Fifty years ago, Perryville was basically a one-industry town with two struggling shoe factories and a modest poultry plant. The two shoe factories closed by the 1950s, in part because of overseas competition, taking hundreds of jobs with them.

An extremely-worried chamber of commerce and city hall came together to see what they could do to save Perryville. They created an autonomous regional economic development corporation, tasking it with the goal of bringing companies back to Perryville.

While a public-private partnership, the Perryville Development Corporation was given the ability to raise capital by selling stock, allowed strategically buy and sell land, develop infrastructure and work independently in marketing Perryville as a location separate, but in cooperation with, the local chamber of commerce. At the time, no cities in the region had anything similar.

“[This] progressive thinking [helped] move the community forward and provide the advantages we have today,” Sattler said.

The corporation’s first investment came in 1960, when a small-baked goods by the name of Gilster-Mary Lee moved into the area.

“When we first arrived, these old multistory shoe plants were just sitting there empty,” said Don Walge, CEO of Gilster-Mary Lee. “So with an investment from the economic development corporation, we converted one of the shoe factories to a cake-mix plant.”

With GE, Toyota, Nissan, Manufacturing Booms In Mississippi

The Perryville Development Corporation bought stock in Gilster-Mary Lee, effectively making the city a co-investor in Gilster Mary Lee’s move to Perryville.

What started as a business of 25 employees, privately-held Gilster-Mary Lee now employs 1,600 in at its four factories in the region, making store-brand cake mixes, cereals and popcorn. The company opened its latest expansion – a trucking and storage facility – last year.

The city employed other tactics that have become standard practice in cities across the nation. The city set up tax-increment financing districts (TIF Districts) for downtown and its industrial base.

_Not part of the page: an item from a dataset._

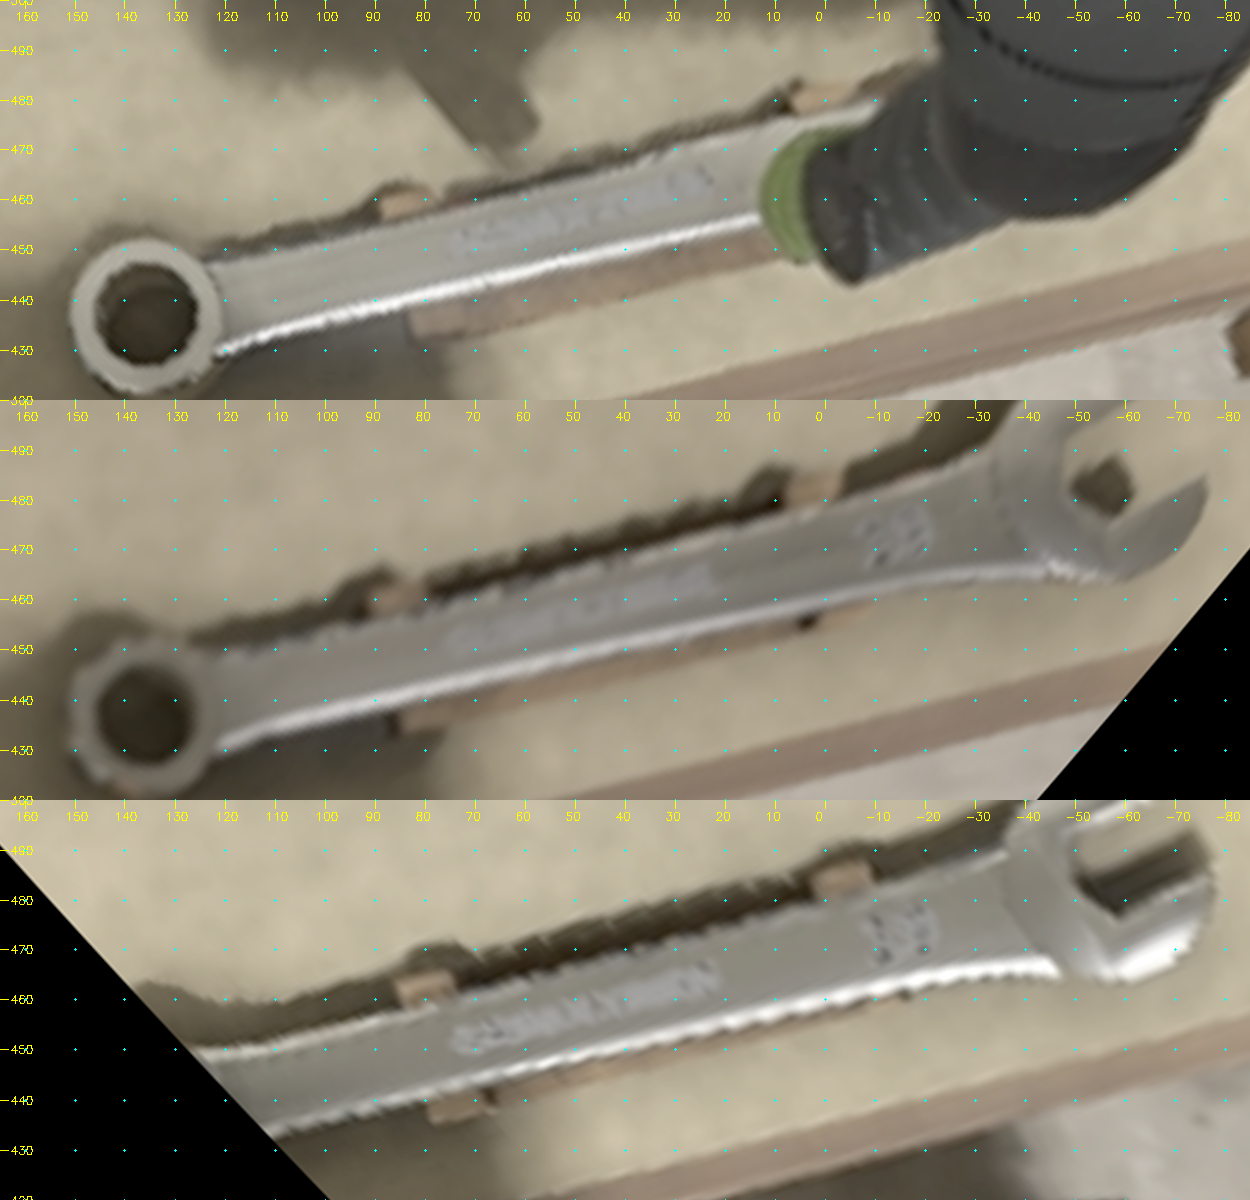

The city and county governments have employed tax abatements for expanding businesses as well as developed infrastructure at little-to-no cost to businesses to create incentives for expansion.

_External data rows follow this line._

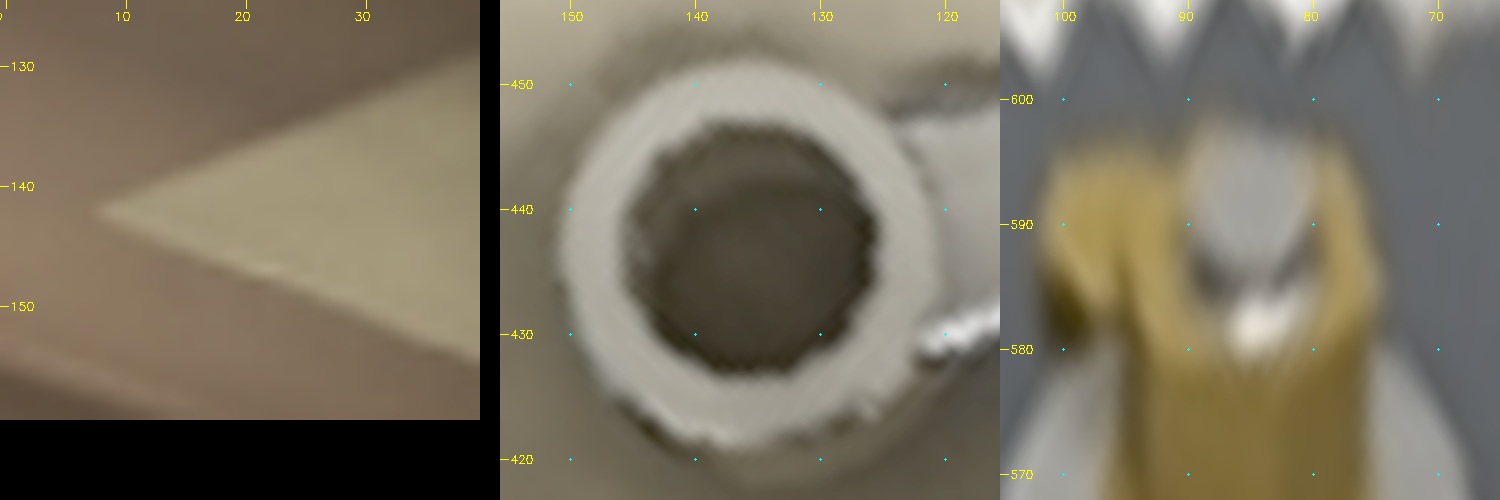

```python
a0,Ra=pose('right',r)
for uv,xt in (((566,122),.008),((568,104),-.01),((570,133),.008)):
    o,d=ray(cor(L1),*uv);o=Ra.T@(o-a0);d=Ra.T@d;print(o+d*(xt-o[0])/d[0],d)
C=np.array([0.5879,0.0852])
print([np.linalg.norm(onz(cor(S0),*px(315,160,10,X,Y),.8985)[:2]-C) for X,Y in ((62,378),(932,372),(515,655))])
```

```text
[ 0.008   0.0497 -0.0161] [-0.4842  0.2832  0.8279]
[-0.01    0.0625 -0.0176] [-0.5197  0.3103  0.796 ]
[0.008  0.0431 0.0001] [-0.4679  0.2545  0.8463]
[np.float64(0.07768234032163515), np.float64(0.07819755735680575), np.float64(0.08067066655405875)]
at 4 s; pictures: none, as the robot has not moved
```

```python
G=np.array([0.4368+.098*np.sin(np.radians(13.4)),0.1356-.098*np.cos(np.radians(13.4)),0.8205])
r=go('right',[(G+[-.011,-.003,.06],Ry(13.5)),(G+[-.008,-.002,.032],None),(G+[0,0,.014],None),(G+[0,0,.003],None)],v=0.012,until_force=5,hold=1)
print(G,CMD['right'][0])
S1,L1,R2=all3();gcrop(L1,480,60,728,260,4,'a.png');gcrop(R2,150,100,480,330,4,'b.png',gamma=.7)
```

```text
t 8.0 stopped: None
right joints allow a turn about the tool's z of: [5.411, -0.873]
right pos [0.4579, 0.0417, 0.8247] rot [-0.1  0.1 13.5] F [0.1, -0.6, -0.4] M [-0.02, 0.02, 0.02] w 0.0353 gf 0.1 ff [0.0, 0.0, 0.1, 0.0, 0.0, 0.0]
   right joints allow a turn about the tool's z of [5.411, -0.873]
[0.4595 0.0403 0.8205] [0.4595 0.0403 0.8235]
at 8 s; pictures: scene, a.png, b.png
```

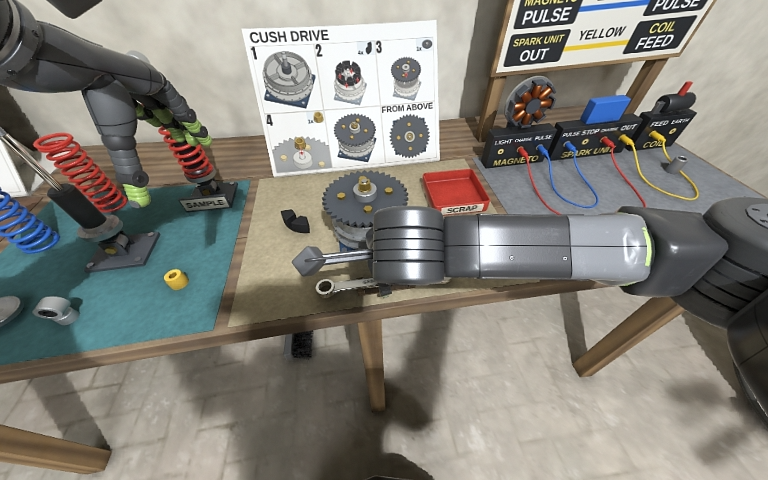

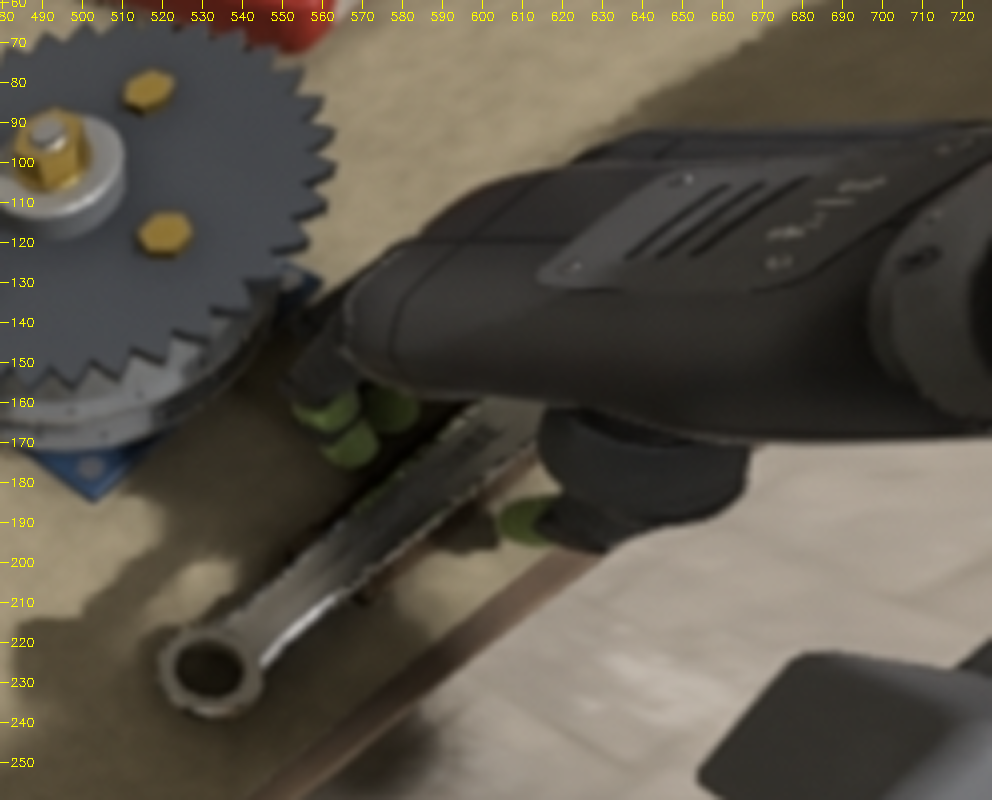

For example, the city and county spent more than$6 million to develop the infrastructure around its municipal airport to help Sabreliner, a company specializing in retrofitting and refurbishing airplanes and helicopters, expand into painting and service bigger aircraft. Sabreliner now employes 433 people in the region, most of them high-paying aeronautics manufacturing jobs.

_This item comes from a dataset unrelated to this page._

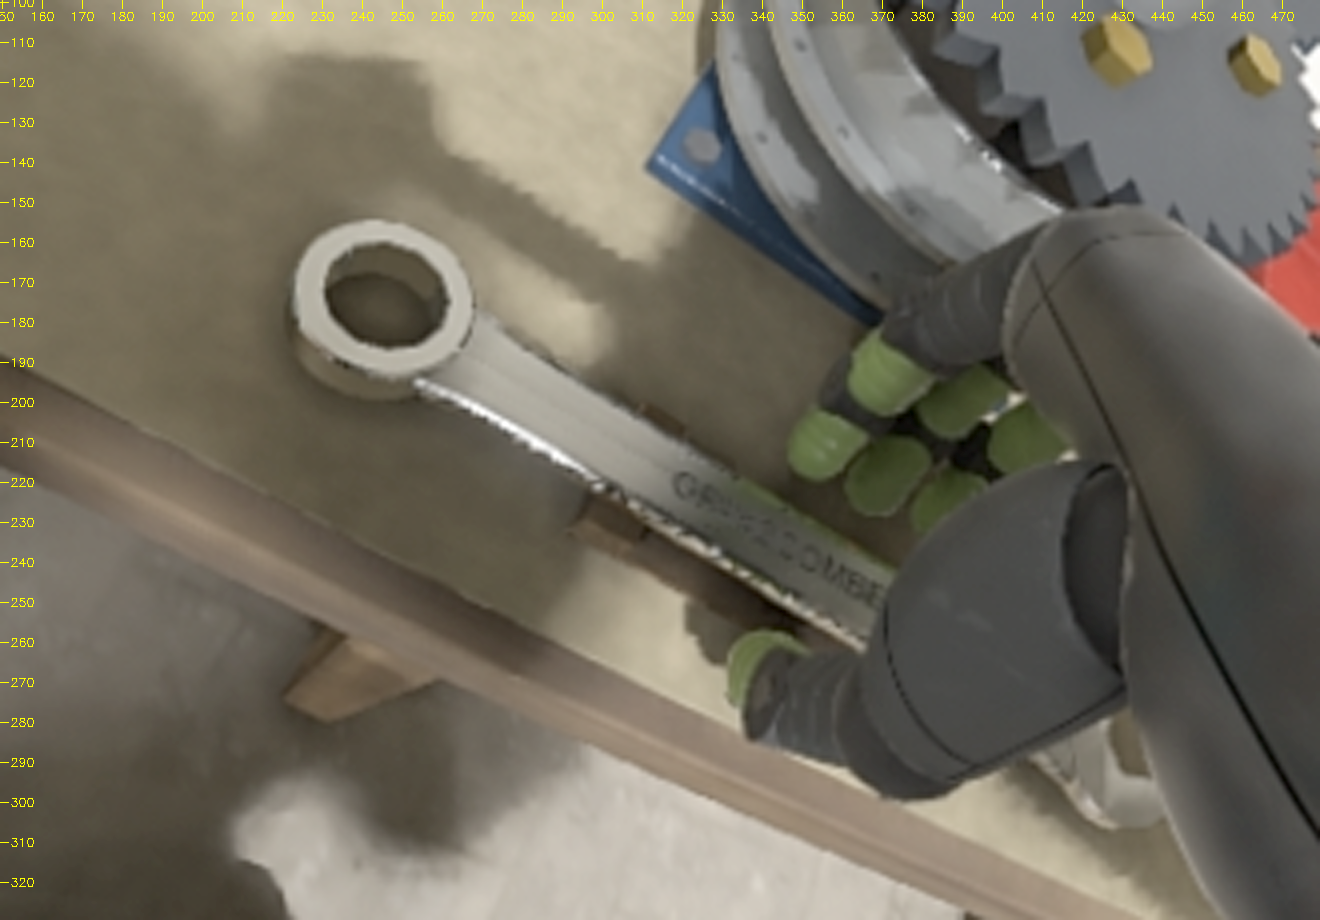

“We have had a continual stream of investments from this community,” said Al Farless, vice president of program development with Sabreliner. “Those investments, coupled with increased business, has led us to where we are today.”

Gilster-Mary Lee's main mixing plant in Perryville, MO. Photo courtesy of Gilster-Mary Lee

When Toyoda Gosei, an auto parts manufacturer that Toyota has a financial interest in, looked for a location to build a US-based auto parts plant, the city and county offered to level and develop the infrastructure that Toyoda would need to locate to Perryville. The city also sent a delegation to Japan to lobby directly for the plant.

Toyoda was sold, and in 1987 a division of Toyoda was created called TG Missouri. TG now employs 1,200 at its manufacturing complex in Perryville, making steering wheels, airbags and other components.

The story of Perryville isn’t all that different than a lot of cities across the country that have attempted to keep their manufacturing base in the face of overseas competition and changing demographics. But it appears this modest Missouri town put together a mix of policies and investments that helped not only to keep their manufacturing base, but grow it. All three major employers have announced expansions or have expanded their factories in the past two years, even in this mediocre economy and that 5% unemployment rate isn’t something to ignore.

Compare this to the St. Louis region 80 miles north, with a 9% unemployment rate and constantly-shrinking manufacturing base. The St. Louis area lost two Chrysler plants in 2009, which resulted in 6,365 positions lost at the North and South Chrysler plants and 2,500 positions lost from regional suppliers.

Maybe big ol’ St. Louis (and other cities) can learn something from little Perryville.